Disastrous Management
Eugene B. McGregor Jr.
The cold logic of disaster management on the scale of Hurricane
Katrina has involved assembling and activating the many concurrently
operating systems and subsystems required to meet the challenges
that ripped through Louisiana and Mississippi. Moreover, the cascade
of the hurricane and failing levees required many responders to
“work now and grieve later” in order to rescue the
living, complete a mass evacuation of the helpless, and meet mission
critical challenges that included rapidly collapsing power, water,
and communication systems and predictable threats to human health,
safety, and security. The totality of the onslaught dwarfed any
possible private or nonprofit response and the power of any single
level of government or government agency. The Katrina disaster
was (and continues to be) project management on steroids.
Painful as the public revelations were about the ineptitude of
would-be responders and the hard realities of America’s
two-tier society, a public record now provides lessons galore,
including the following:
Readiness is crucial: It does not diminish the magnificence of
leaders who rose to the occasion to suggest that preparedness—the
plans, training, and systems locked in place prior to disaster—drives
the prospect for success. It is ironic that the greatest heroics
are often most obvious when preparedness is inadequate and on-the-fly
leadership is required.
Response is structural: The search for scapegoats should not deflect
attention from the managerial wisdom that effective systems, rather
than heroic ad hoc leadership, determine outcomes (see lesson
#1). FEMA was founded in 1979 by the Carter administration, elevated
to cabinet status in the Clinton administration, and then absorbed
as an ancillary agency by the Department of Homeland Security
(DHS), a newly created federal conglomerate designed to deal with
terrorism threats.
Even light drilling through into the strategic planning verbiage
of the www.dhs.gov Web site reveals that FEMA’s basic job
is to
“… focus on its historic and vital mission of response
and recovery” (emphasis added). In short, FEMA is now a
reaction agency, not a preparedness agency, and its “response
and recovery” focus is reflected in its budget, staffing,
organization design, work plans, and operating procedures, according
to September 6, 2005’s Wall Street Journal.
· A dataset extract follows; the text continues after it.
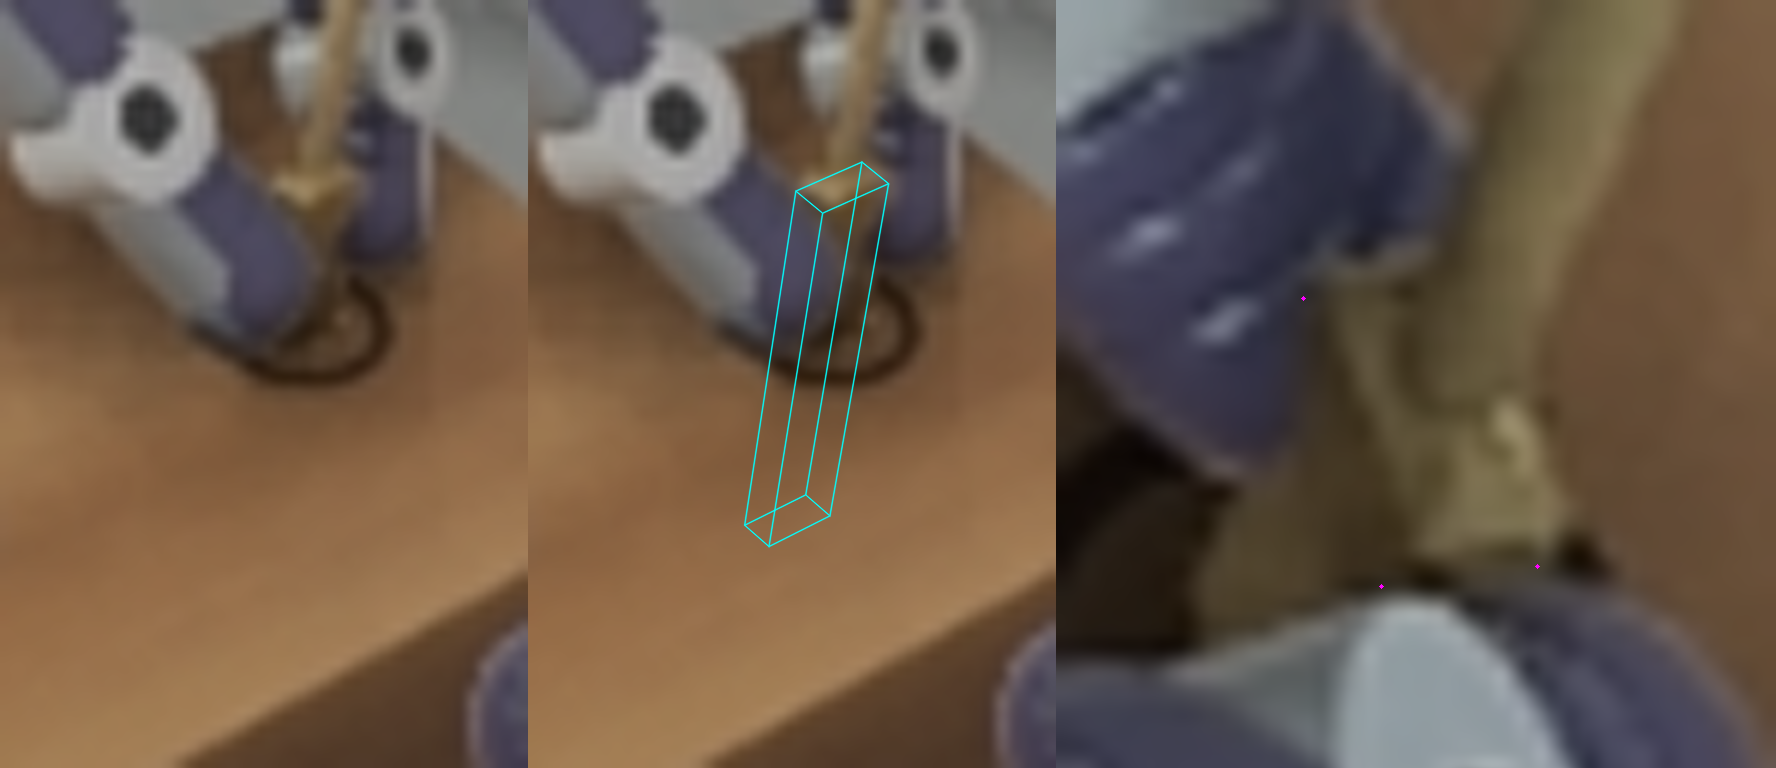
Federalism can be dysfunctional: Complex intergovernmental decisions
confront any exercise in disaster management. The public record
reveals serious weaknesses in the city of New Orleans and its
relationship with the state of Louisiana, as well as in the federal
estimate of the emergency management capacity of state and local
government.
Watch the critical path: Disaster management feeds on precise
information. The informatics of command, control, and communication
(C3) constitutes a critical path in the design and deployment
of effective response systems and will take time to develop. Indeed,
the C3 problems of the Katrina response are not greatly different
from those revealed in the 9/11 disaster.
Notwithstanding documented failure, some things did work amazingly
well. For example, the heroics of those who had themselves been
wiped out and the robust systems of logistics wheeled into place
in record time stand as important benchmarks. Further, backup
systems quickly swung into action once the frontline response
failures were obvious. Indeed, the leitmotif for rapid adaptation
under pressure is nicely captured in a book, To a Young Jazz Musician,
by Wynton Marsalis “…Swing is supreme coordination
under the duress of time. Swing is democracy made manifest; it
makes you constantly adjust. At any given time, what’s going
to go on musically may not be to your liking. You have to know
how too maintain your equilibrium and your balance, even if things
are changing rapidly.…”
How appropriate it is that such “quintessentially American
concepts” confronted their greatest challenge in a place
that now presents a platform for the rapid learning inherent in
both jazz and disaster management.
Eugene McGregor Jr. is a professor at SPEA, IUB.
His teaching interests center on the interaction of public policy,
organizational structure, and management practice. Special current
research interests focus on the relationship between public education
and economic development and the impact of information technology
on the structure and management of public enterprise. Professor
McGregor received a Ph.D. from Syracuse University in 1968.